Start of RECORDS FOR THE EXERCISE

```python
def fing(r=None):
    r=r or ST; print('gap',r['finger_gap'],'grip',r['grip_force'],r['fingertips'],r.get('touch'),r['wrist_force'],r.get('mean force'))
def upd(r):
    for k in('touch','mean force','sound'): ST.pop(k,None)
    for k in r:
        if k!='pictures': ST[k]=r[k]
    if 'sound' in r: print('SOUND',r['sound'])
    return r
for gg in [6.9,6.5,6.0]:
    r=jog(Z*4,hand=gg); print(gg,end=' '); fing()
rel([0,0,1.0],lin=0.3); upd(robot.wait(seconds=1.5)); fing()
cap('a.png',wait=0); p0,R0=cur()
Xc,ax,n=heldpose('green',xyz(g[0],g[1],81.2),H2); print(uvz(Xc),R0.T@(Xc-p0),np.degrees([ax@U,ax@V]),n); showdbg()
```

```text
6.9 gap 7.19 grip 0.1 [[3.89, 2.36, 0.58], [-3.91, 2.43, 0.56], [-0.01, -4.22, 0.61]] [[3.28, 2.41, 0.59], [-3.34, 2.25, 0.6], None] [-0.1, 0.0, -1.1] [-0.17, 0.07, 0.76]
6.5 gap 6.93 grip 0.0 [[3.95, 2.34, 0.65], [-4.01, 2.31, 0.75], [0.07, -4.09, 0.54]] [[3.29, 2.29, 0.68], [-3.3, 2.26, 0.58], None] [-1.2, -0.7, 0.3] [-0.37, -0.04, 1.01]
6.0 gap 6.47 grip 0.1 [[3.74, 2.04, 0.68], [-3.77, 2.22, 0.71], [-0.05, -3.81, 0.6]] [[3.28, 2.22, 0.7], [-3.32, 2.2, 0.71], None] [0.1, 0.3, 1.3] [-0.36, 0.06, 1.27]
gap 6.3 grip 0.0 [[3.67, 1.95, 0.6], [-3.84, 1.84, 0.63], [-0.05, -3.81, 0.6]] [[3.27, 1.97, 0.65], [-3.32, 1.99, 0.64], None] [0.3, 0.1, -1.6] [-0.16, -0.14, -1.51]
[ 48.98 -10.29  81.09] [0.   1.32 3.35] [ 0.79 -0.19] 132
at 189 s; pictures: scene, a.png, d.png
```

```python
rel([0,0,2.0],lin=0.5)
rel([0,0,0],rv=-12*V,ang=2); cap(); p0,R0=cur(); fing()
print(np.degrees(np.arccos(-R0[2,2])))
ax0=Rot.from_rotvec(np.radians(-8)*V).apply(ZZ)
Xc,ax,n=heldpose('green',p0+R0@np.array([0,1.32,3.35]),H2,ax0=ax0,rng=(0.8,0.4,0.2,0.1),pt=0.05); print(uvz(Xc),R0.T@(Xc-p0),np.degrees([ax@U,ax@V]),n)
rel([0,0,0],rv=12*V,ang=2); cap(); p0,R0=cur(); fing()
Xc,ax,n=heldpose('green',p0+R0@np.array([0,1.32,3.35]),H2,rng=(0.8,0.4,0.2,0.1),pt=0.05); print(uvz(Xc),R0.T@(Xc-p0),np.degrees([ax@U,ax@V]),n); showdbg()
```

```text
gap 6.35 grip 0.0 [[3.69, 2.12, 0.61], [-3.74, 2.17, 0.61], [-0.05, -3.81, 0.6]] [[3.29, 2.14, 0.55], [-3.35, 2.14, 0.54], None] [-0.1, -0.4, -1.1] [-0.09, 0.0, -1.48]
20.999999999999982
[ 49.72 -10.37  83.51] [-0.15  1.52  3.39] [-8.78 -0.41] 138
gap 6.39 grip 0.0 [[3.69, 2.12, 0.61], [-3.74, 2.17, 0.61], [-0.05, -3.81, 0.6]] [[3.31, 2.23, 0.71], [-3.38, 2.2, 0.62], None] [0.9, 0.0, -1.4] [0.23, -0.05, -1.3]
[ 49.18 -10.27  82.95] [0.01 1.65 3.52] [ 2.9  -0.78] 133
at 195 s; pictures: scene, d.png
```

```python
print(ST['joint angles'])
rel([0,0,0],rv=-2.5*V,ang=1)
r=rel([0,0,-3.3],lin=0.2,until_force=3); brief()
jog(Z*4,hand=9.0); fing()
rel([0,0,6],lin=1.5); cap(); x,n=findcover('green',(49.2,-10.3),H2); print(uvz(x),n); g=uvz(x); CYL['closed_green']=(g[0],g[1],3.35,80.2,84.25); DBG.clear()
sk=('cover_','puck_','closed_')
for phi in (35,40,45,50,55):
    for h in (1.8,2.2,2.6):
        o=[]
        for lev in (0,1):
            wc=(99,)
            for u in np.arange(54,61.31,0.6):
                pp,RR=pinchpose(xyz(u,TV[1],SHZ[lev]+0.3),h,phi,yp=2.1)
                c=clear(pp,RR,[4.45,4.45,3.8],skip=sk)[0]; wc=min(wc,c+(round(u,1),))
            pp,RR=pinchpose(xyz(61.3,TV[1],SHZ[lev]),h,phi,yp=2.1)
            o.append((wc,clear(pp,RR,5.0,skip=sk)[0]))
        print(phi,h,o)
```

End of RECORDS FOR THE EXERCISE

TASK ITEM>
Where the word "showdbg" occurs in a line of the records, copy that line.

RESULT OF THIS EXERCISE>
Xc,ax,n=heldpose('green',xyz(g[0],g[1],81.2),H2); print(uvz(Xc),R0.T@(Xc-p0),np.degrees([ax@U,ax@V]),n); showdbg()
Xc,ax,n=heldpose('green',p0+R0@np.array([0,1.32,3.35]),H2,rng=(0.8,0.4,0.2,0.1),pt=0.05); print(uvz(Xc),R0.T@(Xc-p0),np.degrees([ax@U,ax@V]),n); showdbg()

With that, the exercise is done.